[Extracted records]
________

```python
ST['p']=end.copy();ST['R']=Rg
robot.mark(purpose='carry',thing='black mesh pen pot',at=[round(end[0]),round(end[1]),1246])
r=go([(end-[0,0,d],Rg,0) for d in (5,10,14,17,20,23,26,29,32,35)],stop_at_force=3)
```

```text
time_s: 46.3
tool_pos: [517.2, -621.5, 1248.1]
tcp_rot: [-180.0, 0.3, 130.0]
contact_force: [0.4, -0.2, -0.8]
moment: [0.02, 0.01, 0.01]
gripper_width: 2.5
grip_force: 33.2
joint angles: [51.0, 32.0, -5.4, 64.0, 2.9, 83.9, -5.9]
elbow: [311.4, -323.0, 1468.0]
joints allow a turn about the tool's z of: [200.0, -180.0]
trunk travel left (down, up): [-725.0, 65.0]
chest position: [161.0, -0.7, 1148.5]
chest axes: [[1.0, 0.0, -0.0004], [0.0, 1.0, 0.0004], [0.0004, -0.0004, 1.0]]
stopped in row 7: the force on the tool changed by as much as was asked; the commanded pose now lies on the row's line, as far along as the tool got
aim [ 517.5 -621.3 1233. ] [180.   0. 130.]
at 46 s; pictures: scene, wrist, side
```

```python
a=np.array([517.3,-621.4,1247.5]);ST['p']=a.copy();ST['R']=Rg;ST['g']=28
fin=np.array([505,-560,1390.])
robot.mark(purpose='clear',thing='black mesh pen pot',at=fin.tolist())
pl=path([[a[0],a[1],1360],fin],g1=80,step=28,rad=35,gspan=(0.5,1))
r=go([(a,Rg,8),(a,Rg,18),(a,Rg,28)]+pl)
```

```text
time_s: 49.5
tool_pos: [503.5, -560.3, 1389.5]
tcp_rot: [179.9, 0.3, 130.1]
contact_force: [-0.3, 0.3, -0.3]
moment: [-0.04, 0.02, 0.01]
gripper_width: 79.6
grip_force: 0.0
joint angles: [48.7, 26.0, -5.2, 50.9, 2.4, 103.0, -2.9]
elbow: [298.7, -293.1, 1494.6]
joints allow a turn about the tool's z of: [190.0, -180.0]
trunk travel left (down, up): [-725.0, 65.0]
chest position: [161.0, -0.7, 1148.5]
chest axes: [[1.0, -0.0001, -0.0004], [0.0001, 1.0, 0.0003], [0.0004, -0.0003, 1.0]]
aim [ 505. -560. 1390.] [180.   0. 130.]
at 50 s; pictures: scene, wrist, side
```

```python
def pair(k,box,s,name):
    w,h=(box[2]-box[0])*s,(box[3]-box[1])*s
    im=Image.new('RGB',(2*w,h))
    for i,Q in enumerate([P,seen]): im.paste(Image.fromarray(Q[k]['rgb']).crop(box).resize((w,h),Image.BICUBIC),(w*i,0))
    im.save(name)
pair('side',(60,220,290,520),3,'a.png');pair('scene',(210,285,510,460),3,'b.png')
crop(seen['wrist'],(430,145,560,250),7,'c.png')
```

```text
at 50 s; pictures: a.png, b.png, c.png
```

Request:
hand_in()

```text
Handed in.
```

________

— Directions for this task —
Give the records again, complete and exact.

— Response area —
```python
ST['p']=end.copy();ST['R']=Rg
robot.mark(purpose='carry',thing='black mesh pen pot',at=[round(end[0]),round(end[1]),1246])
r=go([(end-[0,0,d],Rg,0) for d in (5,10,14,17,20,23,26,29,32,35)],stop_at_force=3)
```

```text
time_s: 46.3
tool_pos: [517.2, -621.5, 1248.1]
tcp_rot: [-180.0, 0.3, 130.0]
contact_force: [0.4, -0.2, -0.8]
moment: [0.02, 0.01, 0.01]
gripper_width: 2.5
grip_force: 33.2
joint angles: [51.0, 32.0, -5.4, 64.0, 2.9, 83.9, -5.9]
elbow: [311.4, -323.0, 1468.0]
joints allow a turn about the tool's z of: [200.0, -180.0]
trunk travel left (down, up): [-725.0, 65.0]
chest position: [161.0, -0.7, 1148.5]
chest axes: [[1.0, 0.0, -0.0004], [0.0, 1.0, 0.0004], [0.0004, -0.0004, 1.0]]
stopped in row 7: the force on the tool changed by as much as was asked; the commanded pose now lies on the row's line, as far along as the tool got
aim [ 517.5 -621.3 1233. ] [180.   0. 130.]
at 46 s; pictures: scene, wrist, side
```

```python
a=np.array([517.3,-621.4,1247.5]);ST['p']=a.copy();ST['R']=Rg;ST['g']=28
fin=np.array([505,-560,1390.])
robot.mark(purpose='clear',thing='black mesh pen pot',at=fin.tolist())
pl=path([[a[0],a[1],1360],fin],g1=80,step=28,rad=35,gspan=(0.5,1))
r=go([(a,Rg,8),(a,Rg,18),(a,Rg,28)]+pl)
```

```text
time_s: 49.5
tool_pos: [503.5, -560.3, 1389.5]
tcp_rot: [179.9, 0.3, 130.1]
contact_force: [-0.3, 0.3, -0.3]
moment: [-0.04, 0.02, 0.01]
gripper_width: 79.6
grip_force: 0.0
joint angles: [48.7, 26.0, -5.2, 50.9, 2.4, 103.0, -2.9]
elbow: [298.7, -293.1, 1494.6]
joints allow a turn about the tool's z of: [190.0, -180.0]
trunk travel left (down, up): [-725.0, 65.0]
chest position: [161.0, -0.7, 1148.5]
chest axes: [[1.0, -0.0001, -0.0004], [0.0001, 1.0, 0.0003], [0.0004, -0.0003, 1.0]]
aim [ 505. -560. 1390.] [180.   0. 130.]
at 50 s; pictures: scene, wrist, side
```

```python
def pair(k,box,s,name):
    w,h=(box[2]-box[0])*s,(box[3]-box[1])*s
    im=Image.new('RGB',(2*w,h))
    for i,Q in enumerate([P,seen]): im.paste(Image.fromarray(Q[k]['rgb']).crop(box).resize((w,h),Image.BICUBIC),(w*i,0))
    im.save(name)
pair('side',(60,220,290,520),3,'a.png');pair('scene',(210,285,510,460),3,'b.png')
crop(seen['wrist'],(430,145,560,250),7,'c.png')
```

```text
at 50 s; pictures: a.png, b.png, c.png
```

Request:
hand_in()

```text
Handed in.
```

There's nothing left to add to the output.